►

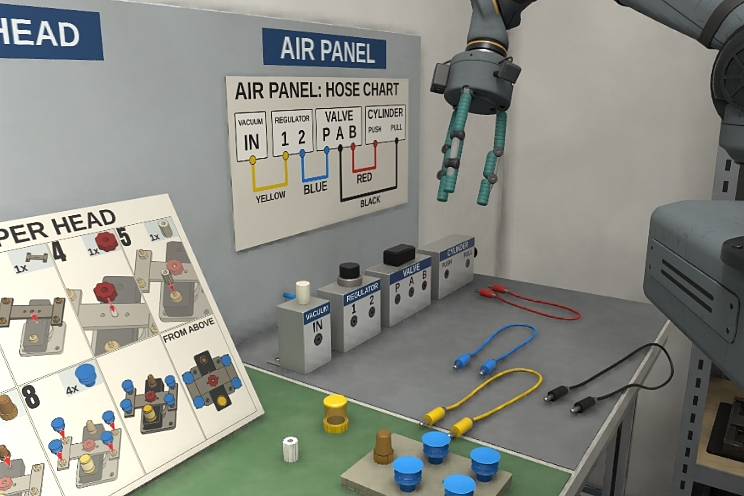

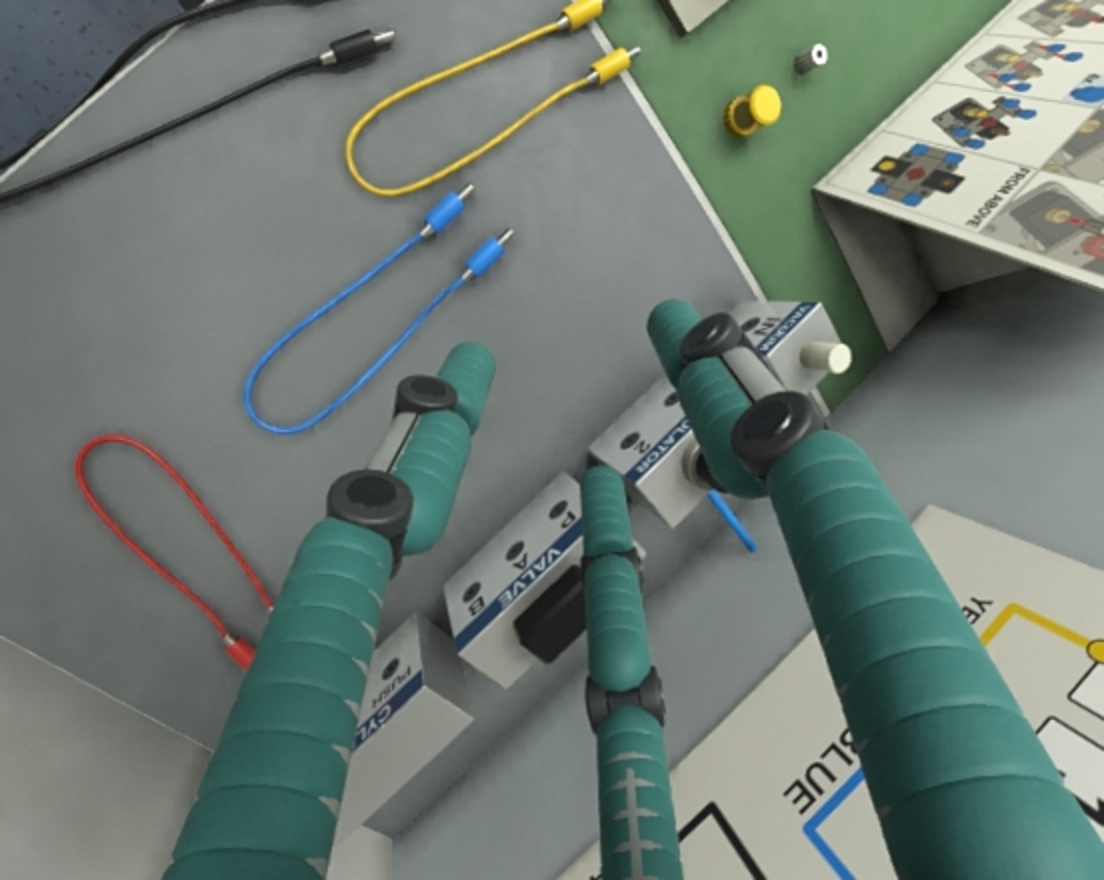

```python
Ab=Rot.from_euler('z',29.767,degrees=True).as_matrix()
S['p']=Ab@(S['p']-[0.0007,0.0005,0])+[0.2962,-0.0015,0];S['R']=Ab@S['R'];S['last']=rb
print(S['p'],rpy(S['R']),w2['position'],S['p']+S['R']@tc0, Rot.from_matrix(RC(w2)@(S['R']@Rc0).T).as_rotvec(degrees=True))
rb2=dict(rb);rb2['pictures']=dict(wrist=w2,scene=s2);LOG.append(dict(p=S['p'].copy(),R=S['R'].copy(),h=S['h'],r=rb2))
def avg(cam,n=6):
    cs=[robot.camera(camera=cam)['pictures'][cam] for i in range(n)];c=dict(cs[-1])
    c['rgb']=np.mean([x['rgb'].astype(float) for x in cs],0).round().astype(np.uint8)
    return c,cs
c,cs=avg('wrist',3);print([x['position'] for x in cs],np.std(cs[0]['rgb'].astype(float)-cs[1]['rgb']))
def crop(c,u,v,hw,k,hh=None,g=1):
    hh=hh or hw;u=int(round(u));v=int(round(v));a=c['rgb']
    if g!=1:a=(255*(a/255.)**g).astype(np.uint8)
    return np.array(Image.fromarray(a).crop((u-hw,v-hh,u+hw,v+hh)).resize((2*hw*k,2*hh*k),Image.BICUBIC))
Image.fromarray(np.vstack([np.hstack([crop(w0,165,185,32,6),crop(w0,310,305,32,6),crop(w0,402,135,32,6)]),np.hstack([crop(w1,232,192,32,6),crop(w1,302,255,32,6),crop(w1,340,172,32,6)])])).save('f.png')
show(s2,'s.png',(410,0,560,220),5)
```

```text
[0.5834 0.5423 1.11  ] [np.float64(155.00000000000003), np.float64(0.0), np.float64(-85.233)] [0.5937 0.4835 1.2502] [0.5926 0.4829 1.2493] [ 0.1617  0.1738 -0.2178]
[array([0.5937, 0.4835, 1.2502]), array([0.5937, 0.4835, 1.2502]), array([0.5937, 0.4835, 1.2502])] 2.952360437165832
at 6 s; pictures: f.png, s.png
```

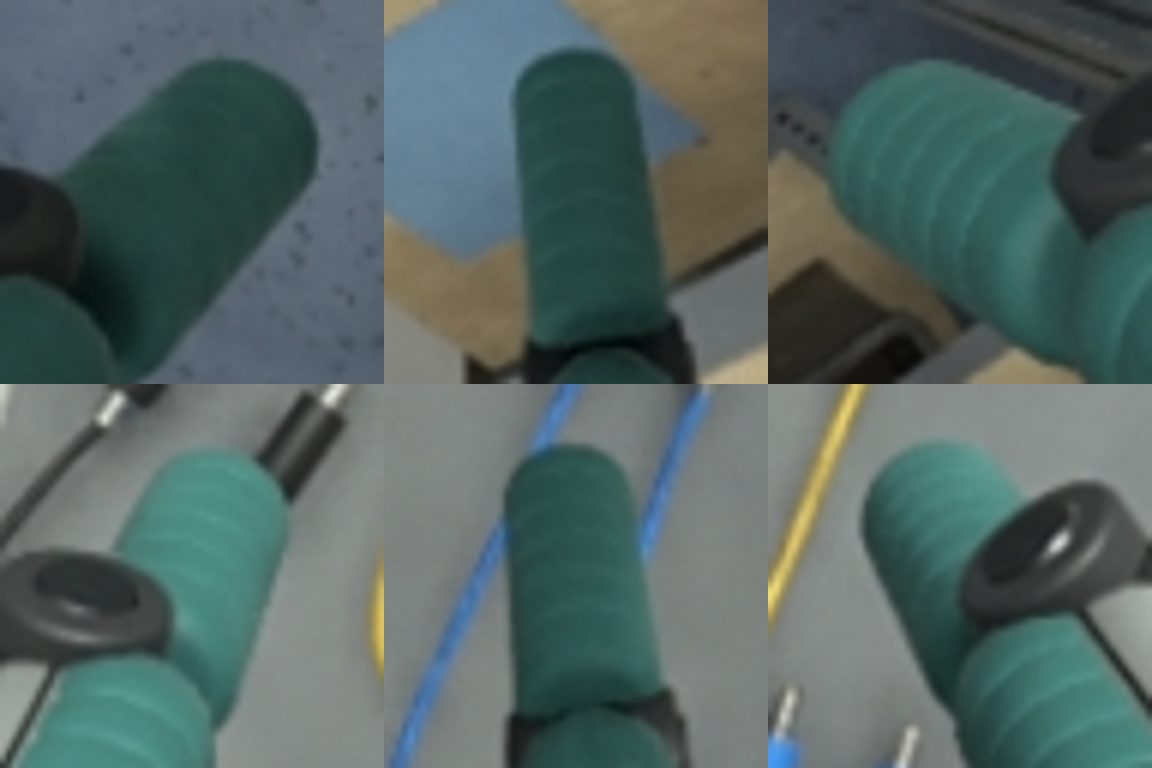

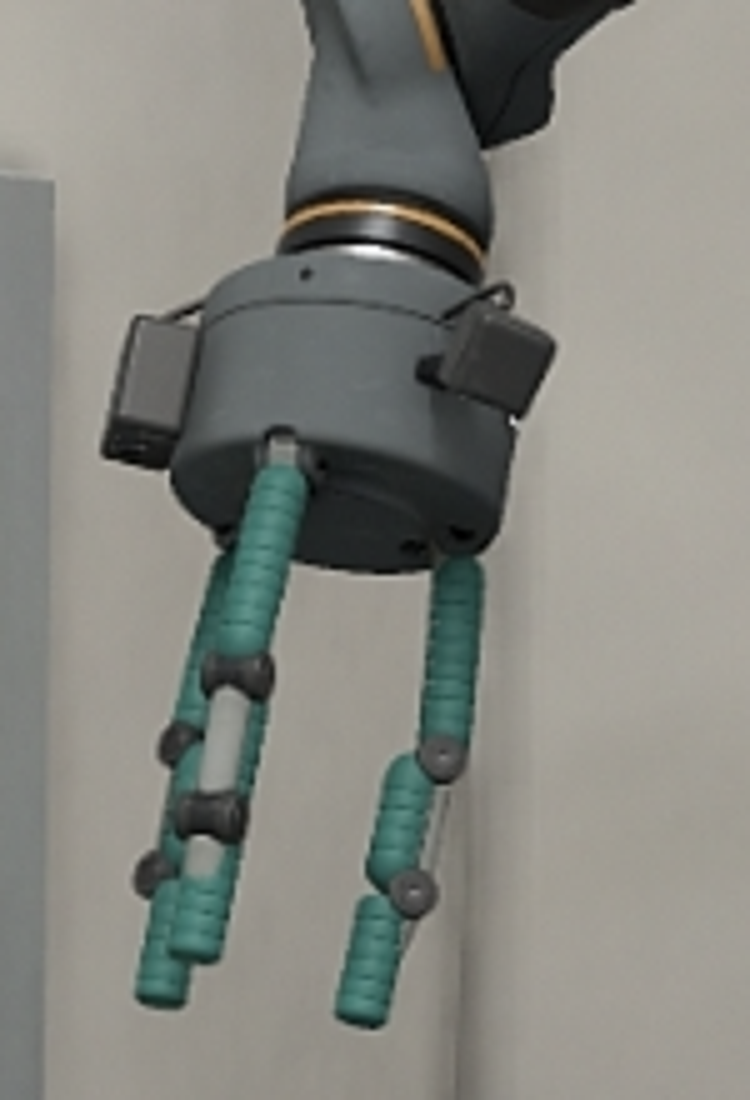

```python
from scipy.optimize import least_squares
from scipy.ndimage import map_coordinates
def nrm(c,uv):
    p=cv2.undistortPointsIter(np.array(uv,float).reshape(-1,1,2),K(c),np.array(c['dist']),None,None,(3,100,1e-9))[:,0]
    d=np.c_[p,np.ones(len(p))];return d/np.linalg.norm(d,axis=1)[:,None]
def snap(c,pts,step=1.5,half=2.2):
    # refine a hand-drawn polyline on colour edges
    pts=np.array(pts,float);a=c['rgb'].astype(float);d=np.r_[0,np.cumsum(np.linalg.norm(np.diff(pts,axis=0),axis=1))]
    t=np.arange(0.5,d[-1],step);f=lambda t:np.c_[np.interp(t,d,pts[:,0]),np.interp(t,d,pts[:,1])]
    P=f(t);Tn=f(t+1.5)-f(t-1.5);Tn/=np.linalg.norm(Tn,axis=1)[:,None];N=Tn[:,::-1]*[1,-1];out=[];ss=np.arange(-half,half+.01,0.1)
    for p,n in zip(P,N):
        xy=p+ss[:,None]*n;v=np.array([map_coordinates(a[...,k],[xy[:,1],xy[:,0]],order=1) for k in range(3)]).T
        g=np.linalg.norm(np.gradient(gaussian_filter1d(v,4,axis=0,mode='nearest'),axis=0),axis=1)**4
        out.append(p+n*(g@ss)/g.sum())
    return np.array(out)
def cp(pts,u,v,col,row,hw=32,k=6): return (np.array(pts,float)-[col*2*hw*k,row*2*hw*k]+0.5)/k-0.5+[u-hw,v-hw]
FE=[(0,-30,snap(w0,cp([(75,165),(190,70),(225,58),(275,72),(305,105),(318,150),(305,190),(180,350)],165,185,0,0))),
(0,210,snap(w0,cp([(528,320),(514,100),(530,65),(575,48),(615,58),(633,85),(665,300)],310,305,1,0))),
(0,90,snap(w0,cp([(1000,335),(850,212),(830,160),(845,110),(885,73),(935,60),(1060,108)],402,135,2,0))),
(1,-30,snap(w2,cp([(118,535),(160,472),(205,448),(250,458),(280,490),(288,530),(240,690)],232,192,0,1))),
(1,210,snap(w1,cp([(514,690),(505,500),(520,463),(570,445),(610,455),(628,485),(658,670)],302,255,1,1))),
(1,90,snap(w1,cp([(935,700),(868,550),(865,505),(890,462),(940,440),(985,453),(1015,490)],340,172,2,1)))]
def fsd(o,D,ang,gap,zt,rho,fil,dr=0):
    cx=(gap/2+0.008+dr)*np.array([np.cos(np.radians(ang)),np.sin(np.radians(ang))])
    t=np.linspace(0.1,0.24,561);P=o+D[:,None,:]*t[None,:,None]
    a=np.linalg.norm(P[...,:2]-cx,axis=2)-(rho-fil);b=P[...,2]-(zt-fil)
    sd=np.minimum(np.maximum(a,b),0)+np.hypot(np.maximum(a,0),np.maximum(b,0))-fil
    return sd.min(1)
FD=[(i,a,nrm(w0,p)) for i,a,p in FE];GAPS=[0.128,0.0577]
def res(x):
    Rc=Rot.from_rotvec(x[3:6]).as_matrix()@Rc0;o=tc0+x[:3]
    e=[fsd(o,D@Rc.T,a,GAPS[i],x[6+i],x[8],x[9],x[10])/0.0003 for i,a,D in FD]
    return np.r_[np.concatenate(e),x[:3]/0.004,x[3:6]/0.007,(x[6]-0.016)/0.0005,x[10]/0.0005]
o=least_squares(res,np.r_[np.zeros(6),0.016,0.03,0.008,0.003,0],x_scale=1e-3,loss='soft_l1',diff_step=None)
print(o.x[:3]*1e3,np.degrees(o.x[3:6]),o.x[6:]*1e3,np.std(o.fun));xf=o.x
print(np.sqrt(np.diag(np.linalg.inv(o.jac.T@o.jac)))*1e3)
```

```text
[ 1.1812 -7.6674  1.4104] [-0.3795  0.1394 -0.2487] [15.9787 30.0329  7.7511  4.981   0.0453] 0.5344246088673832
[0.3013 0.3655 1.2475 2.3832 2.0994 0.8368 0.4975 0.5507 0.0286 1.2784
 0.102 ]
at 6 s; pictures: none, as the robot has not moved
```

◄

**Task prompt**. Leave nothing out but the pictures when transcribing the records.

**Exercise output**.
```python
Ab=Rot.from_euler('z',29.767,degrees=True).as_matrix()
S['p']=Ab@(S['p']-[0.0007,0.0005,0])+[0.2962,-0.0015,0];S['R']=Ab@S['R'];S['last']=rb
print(S['p'],rpy(S['R']),w2['position'],S['p']+S['R']@tc0, Rot.from_matrix(RC(w2)@(S['R']@Rc0).T).as_rotvec(degrees=True))
rb2=dict(rb);rb2['pictures']=dict(wrist=w2,scene=s2);LOG.append(dict(p=S['p'].copy(),R=S['R'].copy(),h=S['h'],r=rb2))
def avg(cam,n=6):
    cs=[robot.camera(camera=cam)['pictures'][cam] for i in range(n)];c=dict(cs[-1])
    c['rgb']=np.mean([x['rgb'].astype(float) for x in cs],0).round().astype(np.uint8)
    return c,cs
c,cs=avg('wrist',3);print([x['position'] for x in cs],np.std(cs[0]['rgb'].astype(float)-cs[1]['rgb']))
def crop(c,u,v,hw,k,hh=None,g=1):
    hh=hh or hw;u=int(round(u));v=int(round(v));a=c['rgb']
    if g!=1:a=(255*(a/255.)**g).astype(np.uint8)
    return np.array(Image.fromarray(a).crop((u-hw,v-hh,u+hw,v+hh)).resize((2*hw*k,2*hh*k),Image.BICUBIC))
Image.fromarray(np.vstack([np.hstack([crop(w0,165,185,32,6),crop(w0,310,305,32,6),crop(w0,402,135,32,6)]),np.hstack([crop(w1,232,192,32,6),crop(w1,302,255,32,6),crop(w1,340,172,32,6)])])).save('f.png')
show(s2,'s.png',(410,0,560,220),5)
```

```text
[0.5834 0.5423 1.11  ] [np.float64(155.00000000000003), np.float64(0.0), np.float64(-85.233)] [0.5937 0.4835 1.2502] [0.5926 0.4829 1.2493] [ 0.1617  0.1738 -0.2178]
[array([0.5937, 0.4835, 1.2502]), array([0.5937, 0.4835, 1.2502]), array([0.5937, 0.4835, 1.2502])] 2.952360437165832
at 6 s; pictures: f.png, s.png
```



```python
from scipy.optimize import least_squares
from scipy.ndimage import map_coordinates
def nrm(c,uv):
    p=cv2.undistortPointsIter(np.array(uv,float).reshape(-1,1,2),K(c),np.array(c['dist']),None,None,(3,100,1e-9))[:,0]
    d=np.c_[p,np.ones(len(p))];return d/np.linalg.norm(d,axis=1)[:,None]
def snap(c,pts,step=1.5,half=2.2):
    # refine a hand-drawn polyline on colour edges
    pts=np.array(pts,float);a=c['rgb'].astype(float);d=np.r_[0,np.cumsum(np.linalg.norm(np.diff(pts,axis=0),axis=1))]
    t=np.arange(0.5,d[-1],step);f=lambda t:np.c_[np.interp(t,d,pts[:,0]),np.interp(t,d,pts[:,1])]
    P=f(t);Tn=f(t+1.5)-f(t-1.5);Tn/=np.linalg.norm(Tn,axis=1)[:,None];N=Tn[:,::-1]*[1,-1];out=[];ss=np.arange(-half,half+.01,0.1)
    for p,n in zip(P,N):
        xy=p+ss[:,None]*n;v=np.array([map_coordinates(a[...,k],[xy[:,1],xy[:,0]],order=1) for k in range(3)]).T
        g=np.linalg.norm(np.gradient(gaussian_filter1d(v,4,axis=0,mode='nearest'),axis=0),axis=1)**4
        out.append(p+n*(g@ss)/g.sum())
    return np.array(out)
def cp(pts,u,v,col,row,hw=32,k=6): return (np.array(pts,float)-[col*2*hw*k,row*2*hw*k]+0.5)/k-0.5+[u-hw,v-hw]
FE=[(0,-30,snap(w0,cp([(75,165),(190,70),(225,58),(275,72),(305,105),(318,150),(305,190),(180,350)],165,185,0,0))),
(0,210,snap(w0,cp([(528,320),(514,100),(530,65),(575,48),(615,58),(633,85),(665,300)],310,305,1,0))),
(0,90,snap(w0,cp([(1000,335),(850,212),(830,160),(845,110),(885,73),(935,60),(1060,108)],402,135,2,0))),
(1,-30,snap(w2,cp([(118,535),(160,472),(205,448),(250,458),(280,490),(288,530),(240,690)],232,192,0,1))),
(1,210,snap(w1,cp([(514,690),(505,500),(520,463),(570,445),(610,455),(628,485),(658,670)],302,255,1,1))),
(1,90,snap(w1,cp([(935,700),(868,550),(865,505),(890,462),(940,440),(985,453),(1015,490)],340,172,2,1)))]
def fsd(o,D,ang,gap,zt,rho,fil,dr=0):
    cx=(gap/2+0.008+dr)*np.array([np.cos(np.radians(ang)),np.sin(np.radians(ang))])
    t=np.linspace(0.1,0.24,561);P=o+D[:,None,:]*t[None,:,None]
    a=np.linalg.norm(P[...,:2]-cx,axis=2)-(rho-fil);b=P[...,2]-(zt-fil)
    sd=np.minimum(np.maximum(a,b),0)+np.hypot(np.maximum(a,0),np.maximum(b,0))-fil
    return sd.min(1)
FD=[(i,a,nrm(w0,p)) for i,a,p in FE];GAPS=[0.128,0.0577]
def res(x):
    Rc=Rot.from_rotvec(x[3:6]).as_matrix()@Rc0;o=tc0+x[:3]
    e=[fsd(o,D@Rc.T,a,GAPS[i],x[6+i],x[8],x[9],x[10])/0.0003 for i,a,D in FD]
    return np.r_[np.concatenate(e),x[:3]/0.004,x[3:6]/0.007,(x[6]-0.016)/0.0005,x[10]/0.0005]
o=least_squares(res,np.r_[np.zeros(6),0.016,0.03,0.008,0.003,0],x_scale=1e-3,loss='soft_l1',diff_step=None)
print(o.x[:3]*1e3,np.degrees(o.x[3:6]),o.x[6:]*1e3,np.std(o.fun));xf=o.x
print(np.sqrt(np.diag(np.linalg.inv(o.jac.T@o.jac)))*1e3)
```

```text
[ 1.1812 -7.6674  1.4104] [-0.3795  0.1394 -0.2487] [15.9787 30.0329  7.7511  4.981   0.0453] 0.5344246088673832
[0.3013 0.3655 1.2475 2.3832 2.0994 0.8368 0.4975 0.5507 0.0286 1.2784
 0.102 ]
at 6 s; pictures: none, as the robot has not moved
```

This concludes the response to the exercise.